Brillant Don Juan, l’auteur a toujours rendu hommage aux femmes, qu’il estime : “J’adore les femmes. Tout me séduit chez elles […]. J’ai confiance en leur jugement. Il est rare, voyez-vous, qu’une femme ait tout à fait tort”   . L’action des récits se situe dans tous les pays, sur les cinq continents : Océanie avec Erromango (1929), Irlande avec La Chaussée des Géants (1922), Afrique noire avec Feux d’artifice à Zanzibar (1955), Chine avec Le Désert de Gobi (1941), etc. Les thèmes et les tons sont variés, qu’il s’agisse de chanter la joie, de distraire à travers Le Déjeuner de Sousceyrac (1931), ou d’évoquer le deuil, la peine dans Les Amours mortes (1961) ou les brûlures de l’Histoire dans Fabrice (1956).

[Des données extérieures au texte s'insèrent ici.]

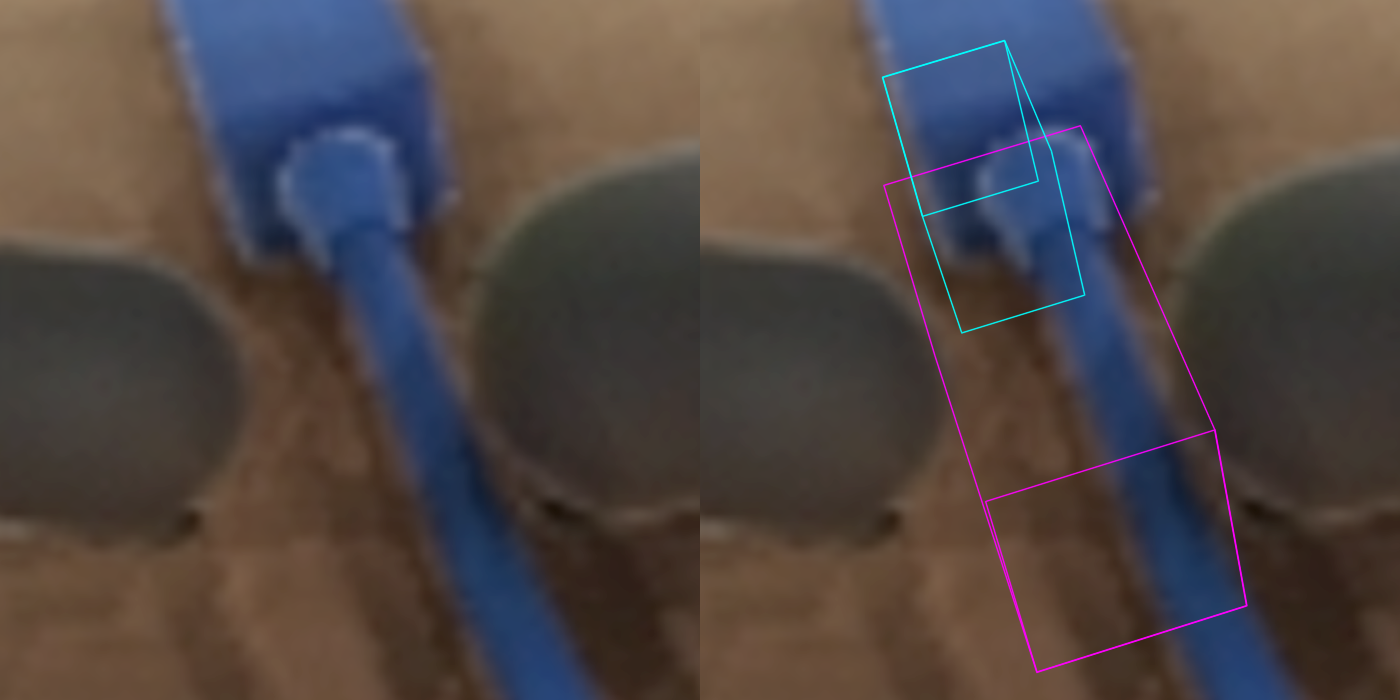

Car, et c’est là un nouveau paradoxe, ce “faiseur de romans de gare”((Jean-Paul Török, Pierre Benoit, op. cit.), est aussi un être de lectures. L’évasion, les paysages exotiques, masquent trop souvent la profonde culture propre au créateur : “Pierre Benoit n’est pas un simple voyageur […]. Il est de la race des Loti et des Farrère, mais […] il est aussi féru d’informations et de savoir”((p. 149)). De fait, et derrière l’exotisme, les contrées lointaines, se cache le souvenir de lectures : “La chose qui m’intéresse le plus dans les pays que je traverse est le souvenir des écrivains qui les ont célébrés. […] On ne saurait avouer avec plus de franchise l’origine livresque de ses impressions. Il n’est que trop vrai pourtant : c’est Chateaubriand que je suis allé chercher à Jérusalem ; c’est Pierre Loti qui m’intéressait à Papeete, Lamartine à Beit-el-Din, Gérard de Nerval au Krak des Chevaliers”, affirme-t-il cette fois en août 1928, dans “La Martinique et Fort de France”   .

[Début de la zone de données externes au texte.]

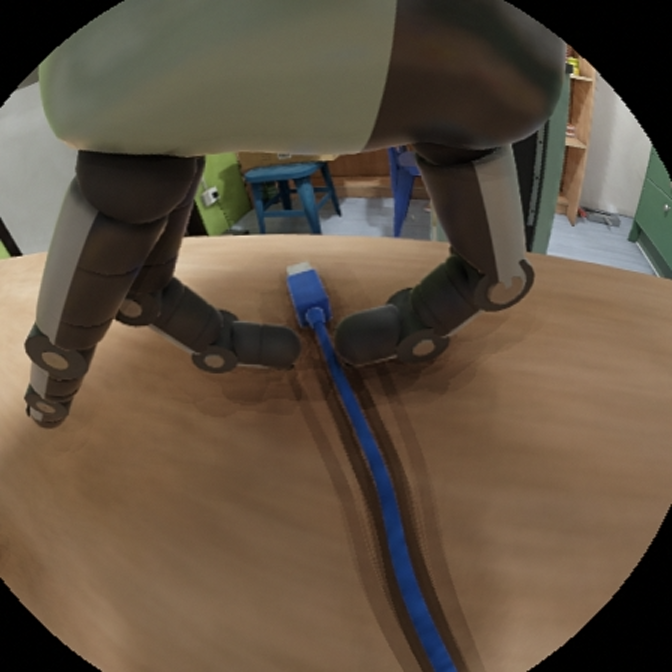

Romancier, critique, essayiste et traducteur, Gérard de Cortanze signe là une biographie exhaustive et passionnante, surprenante souvent, écrite dans un style sobre et poétique, empreint d’une délicate nostalgie. Par-delà le portrait d’un homme de Lettres fameux et reconnu de son vivant se dessine l’histoire de toute une génération, en proie aux tourments d’une période troublée, et sur laquelle il convient de porter un regard neuf.